Eigentlich wollte ich Ende der Woche einen dramatischen Bericht über den vielen Schnee schreiben, der hier die Woche gefallen sein wird. Aber wie es aussieht, kann ich mir den sparen. Aber fangen wir mit dem Wochenanfang an:

Montag, 26. November

Die Temperatur sinkt auf 0 Grad und ab und zu fällt eine einzelne Schneeflocke, die sofort auf dem nassen Boden schmilzt. Es soll die ganze Woche kälter werden, am Wochenende 20 cm Schnee geben, am Samstag mit viel Wind und dann am Montag sonnig und kalt (Minimum: -15 °C) werden.

Dienstag, 27. November

Über Nacht ist ein Millimeter Schnee gefallen.
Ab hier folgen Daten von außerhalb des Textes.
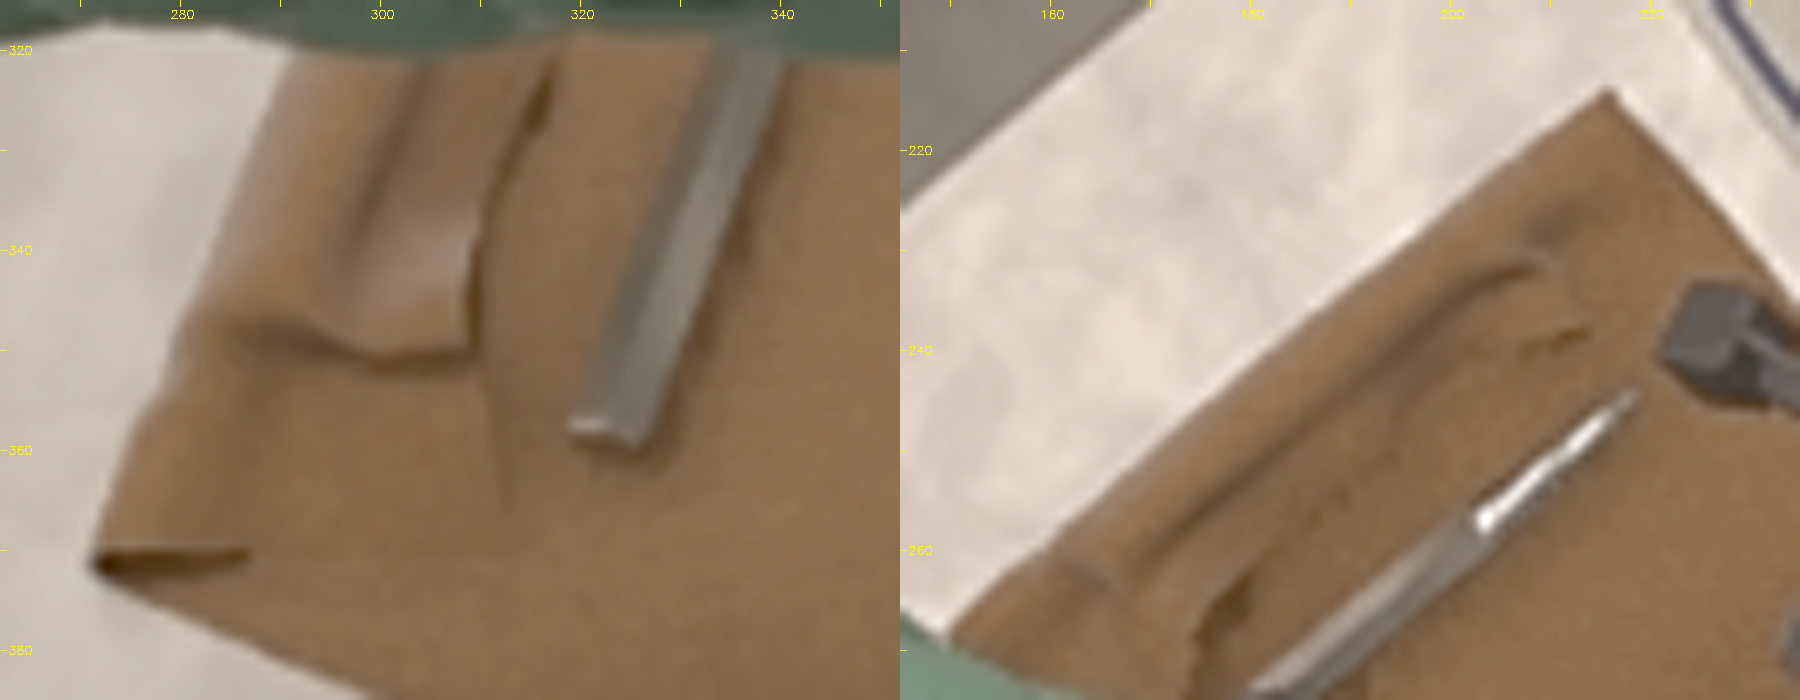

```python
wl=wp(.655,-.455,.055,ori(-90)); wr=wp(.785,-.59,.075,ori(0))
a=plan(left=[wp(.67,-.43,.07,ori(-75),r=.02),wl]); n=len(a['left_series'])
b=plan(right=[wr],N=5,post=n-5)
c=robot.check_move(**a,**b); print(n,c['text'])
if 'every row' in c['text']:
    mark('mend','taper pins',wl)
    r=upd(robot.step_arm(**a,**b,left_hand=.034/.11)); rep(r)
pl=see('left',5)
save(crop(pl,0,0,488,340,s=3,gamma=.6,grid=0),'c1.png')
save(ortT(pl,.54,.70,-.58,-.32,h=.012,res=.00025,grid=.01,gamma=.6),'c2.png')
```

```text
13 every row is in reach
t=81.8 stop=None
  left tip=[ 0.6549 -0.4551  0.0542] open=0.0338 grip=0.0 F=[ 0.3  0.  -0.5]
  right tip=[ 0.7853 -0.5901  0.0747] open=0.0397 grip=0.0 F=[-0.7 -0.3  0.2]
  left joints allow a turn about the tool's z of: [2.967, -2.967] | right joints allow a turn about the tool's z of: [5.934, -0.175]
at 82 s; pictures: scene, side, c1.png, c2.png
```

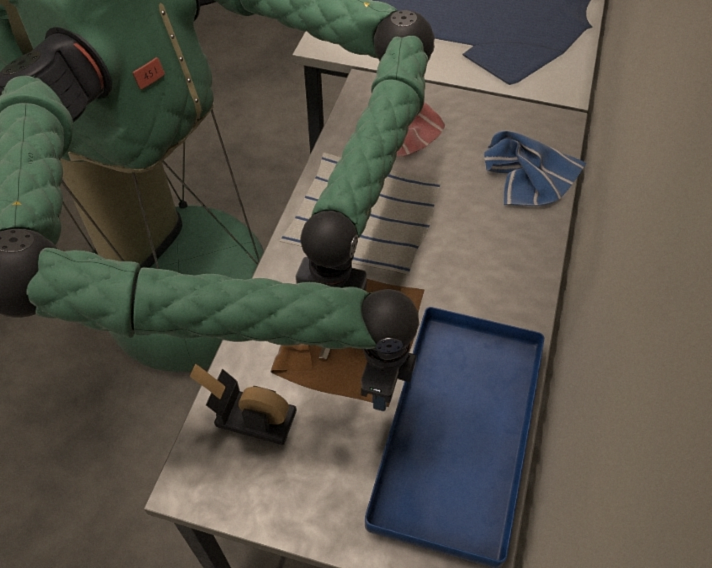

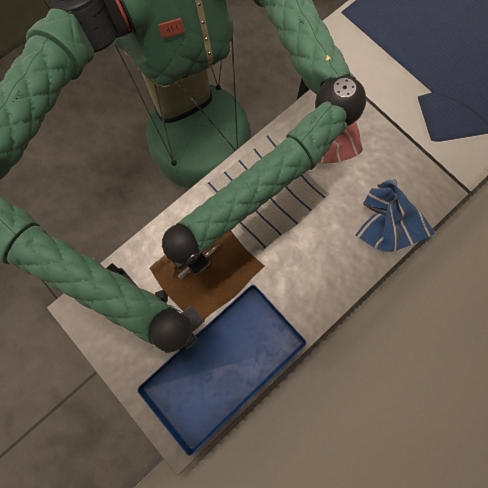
Im Laufe des Tages fällt Schneestaub – sozusagen die kalte Variante des Sprühregens – aus trübem Himmel. 1 cm Schnee liegt am Abend. Das reicht aber schon aus, um einen dunklen November- in einen hellen Winterabend zu verwandeln: Der Schnee reflektiert alles Licht und plötzlich sieht man nicht nur ein dunkelgrauschwarzes Nichts wie noch letzte Woche, sondern den schneebedeckten Garten und die weiße Straße.

Mittwoch, 28. November

Heute ist der erste Tag mit Dauerfrost. Das ganze bei Wolken und ab und zu mal ein Schneestäubchen, das vom Himmel fällt. Auf den Straßen ist das bisschen Schnee zu Eis festgefahren. Nach der heutigen Vorhersage bleibt es wohl trüb. Am Wochenende sollen ein paar Zentimeter Schnee fallen und windig und kalt werden. Das mit dem Wind fänd ich schade, denn ich möchte gerne noch einmal Kajak fahren, eh die Ostsee zufriert.


Und damit hier nicht nur Text steht, noch ein Foto von heute Abend. Eine sehr schöne Lage hat dieses Haus, vorne der zugefrorene See, hinten die Ostsee, die zur Zeit auch in den Buchten noch offen ist. Der vordere Teil des See ist übrigens blank, da der Wind den lockeren Schnee weggeblasen hat.